Nun war guter Rat, besser gesagt ein Ausweg, im wahrsten Sinne des Wortes teuer. Bei einem kurz darauf stattfindenden Gespräch der Elternpaare – die beiden jungen Leute durften nicht daran teilnehmen – stand für einen Moment der Gedanke an den Gang zur Engelmacherin im Raum. Für einen sehr kurzen Moment, denn er wurde im nächsten Augenblick von beiden Frauen entrüstet verworfen. Von den Männern wollte später keiner dieses Wort in den Mund genommen haben.
Vater Salomon präsentierte daraufhin eine Lösung, die er sich schon zuvor sorgfältig überlegt zu haben schien. Da er zusagte, die finanzielle Seite dieses Planes zu übernehmen, ließ sich dieser flugs in die Tat umsetzen. Den Salomons fiel das nicht schwer, besaßen sie doch zwei große florierende Fertigungsateliers für feinste Damen- und Herrenkleidung.
Marlene verließ das Lyzeum nach Beendigung der Untersekunda und blieb in den folgenden Monaten daheim. Ein Vierteljahr später reiste sie zusammen mit ihrer Mutter in die Tschechei, ins schöne Marienbad. Ein verschwiegenes Privatsanatorium wurde für die nächsten beiden Monate ihr Zuhause. Dort brachte Marlene, mittlerweile siebzehn Jahre alt, ein kleines Mädchen zur Welt.

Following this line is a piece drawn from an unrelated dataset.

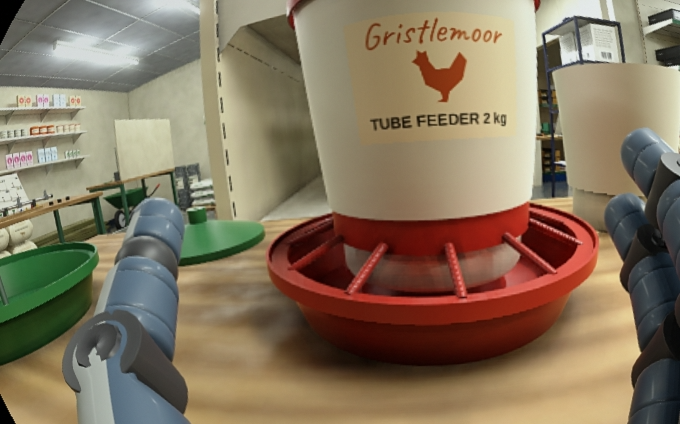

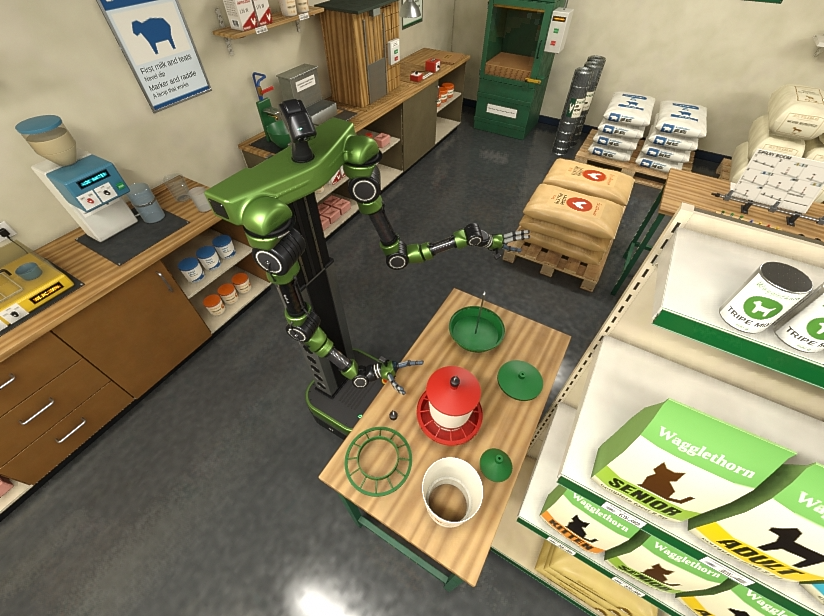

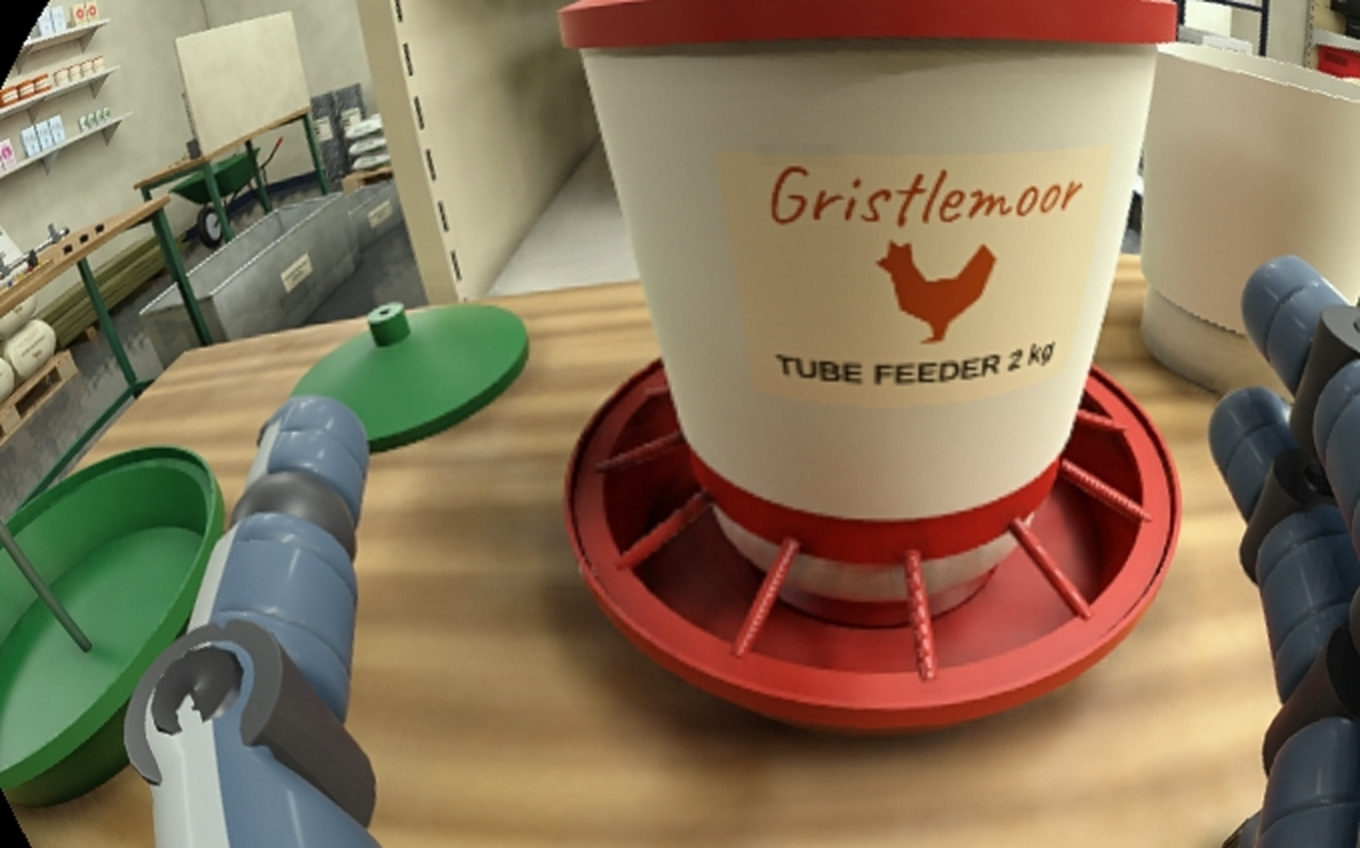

Nun kam der eigentliche und entscheidende Punkt. Vater Salomon, dem nichts Menschliches im Leben fremd zu sein schien, hatte beizeiten die entsprechenden Stellhebel betätigt. Der Inhaber des Privatsanatoriums, ein angesehener Mediziner, kannte natürlich die Honoratioren der Stadt, deren Verbindungen unter anderem in das zuständige Standesamt reichten.
Drei Wochen später verließen Helene Degenhardt, zu diesem Zeitpunkt siebenunddreißig Jahre jung, ihre Tochter Marlene und deren gerade geborenes Schwesterchen Karin die Stadt Marienbad. Wer es in der Heimat nicht glauben wollte, durfte die vom Marienbader Standesamt ausgestellte Geburtsurkunde in Augenschein nehmen, die von den deutschen Behörden problemlos anerkannt wurde. Zufrieden waren alle, auch die beteiligten tschechischen Beamten. Vater Salomon war ein vorausschauender Mann und schrieb ein zweites Kapitel dieser eigenartigen Geschichte.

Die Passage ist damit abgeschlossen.